The San Francisco Planning Commission on May 9 certified the final environmental impact report and approved a suite of entitlements for the Stonestown redevelopment project, a multi-phase plan to transform the Stonestown Mall site and surrounding parking into a mixed-use neighborhood with up to 3,500 homes.
Planning staff presented the project and its requested approvals — certification of the final EIR; adoption of CEQA findings and a statement of overriding considerations; shadow findings for Rec and Park; general plan amendments; planning-code and zoning map changes to create a new Stonestown Special Use District (SUD); design standards and guidelines; and a 25-year development agreement between the city and Brookfield Properties. "The purpose of today's hearing is to present the final project and consider a series of resolutions and motions and to certify the project's EIR," planning staff said.
Brookfield representatives described a transit-oriented, phased plan that replaces surface parking with housing, retail and parks. "We are providing much needed housing with 3,500 units," Brookfield's Chrissy Donnelly told the commission. The sponsor and staff said the plan includes six acres of publicly accessible open spaces, a new retail spine on Twentieth Avenue, protected bike lanes, a childcare facility sized for about 100 children, and a 7,000-square-foot senior center to be leased for $1 per year to a nonprofit operator.

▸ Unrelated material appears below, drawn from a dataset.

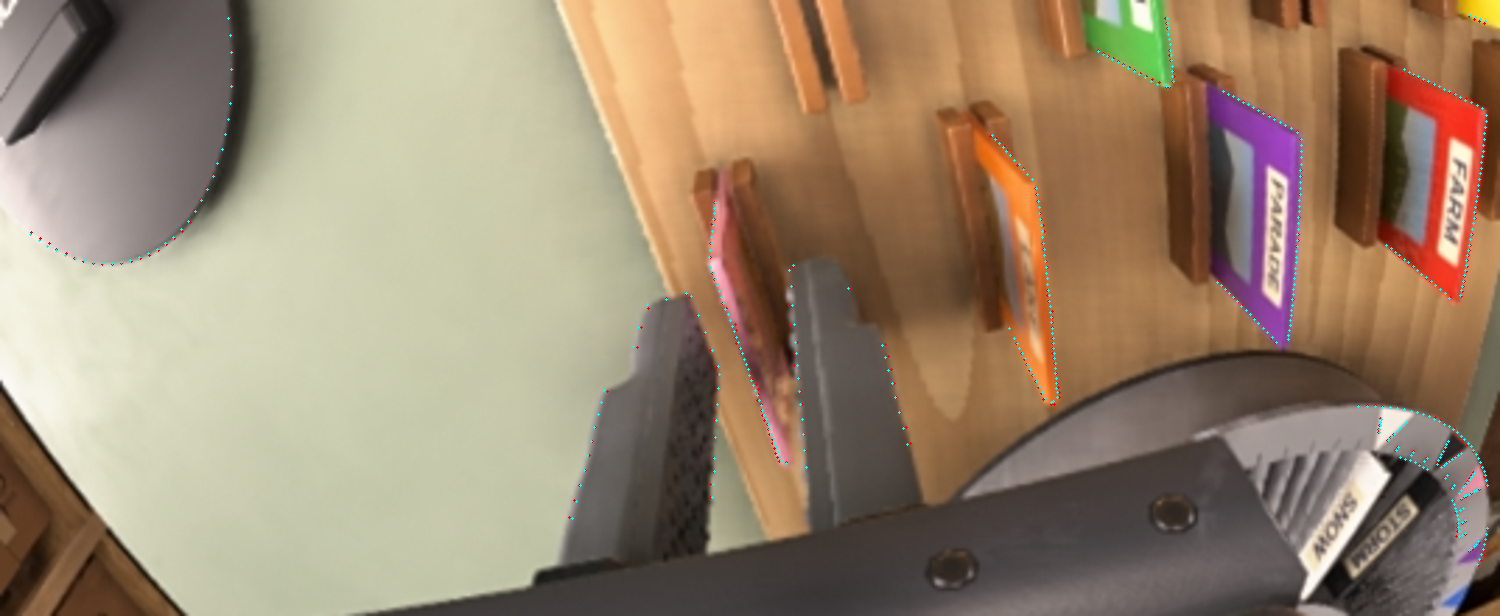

The development agreement ties community benefits to phases and contains three ways to meet the 20% affordable requirement: build inclusionary on-site units, donate up to three parcels for 100% affordable housing to the city or a nonprofit (the developer would need to subsidize if donated to a nonprofit), or pay in-lieu fees for up to 390 units. Planning staff said at least 300 affordable units will be physically built on-site and that the plan uses project check-in points every 600 units to verify milestones.
Environmental planning staff summarized the EIR findings: the project would cause significant and unavoidable impacts in several areas, including historic resources (demolition of the UA Theater), transit delay, construction noise, air quality and wind; the EIR lists mitigation measures but notes some impacts remain significant and unavoidable. The commission voted first to certify the EIR and then, after extended deliberation and public comment, voted to approve the larger entitlement package.
Public comment was extensive and largely supportive: labor unions, neighborhood groups, the Sierra Club, YIMBY and many residents praised the project's housing supply, jobs and community benefits. Other speakers raised concerns about traffic impacts on Twentieth Avenue and nearby residential streets, the depth of affordability (urging mandatory land dedication rather than optional donations), and timing of benefits. Planning staff responded that the traffic analysis did not substantiate a claimed 20% traffic increase on a segment of Twentieth Avenue and said the project would include transportation mitigation and construction management plans reviewed by SFMTA and Public Works.
Commissioners praised the design, workforce and local hiring commitments, and measures intended to accelerate early phases. Commissioner Koppel moved to approve the package as amended in staff's read-in revisions; the motion was seconded and passed unanimously 7-0.
What happens next: the approvals enable master entitlements and implementation steps. Staff said the project will next be reviewed by Rec and Park (May 16), SFMTA (May 21), SFPUC (May 28) and the Board of Supervisors in early summer 2024; creation of an enhanced infrastructure financing district (EIFD) would require separate Board action.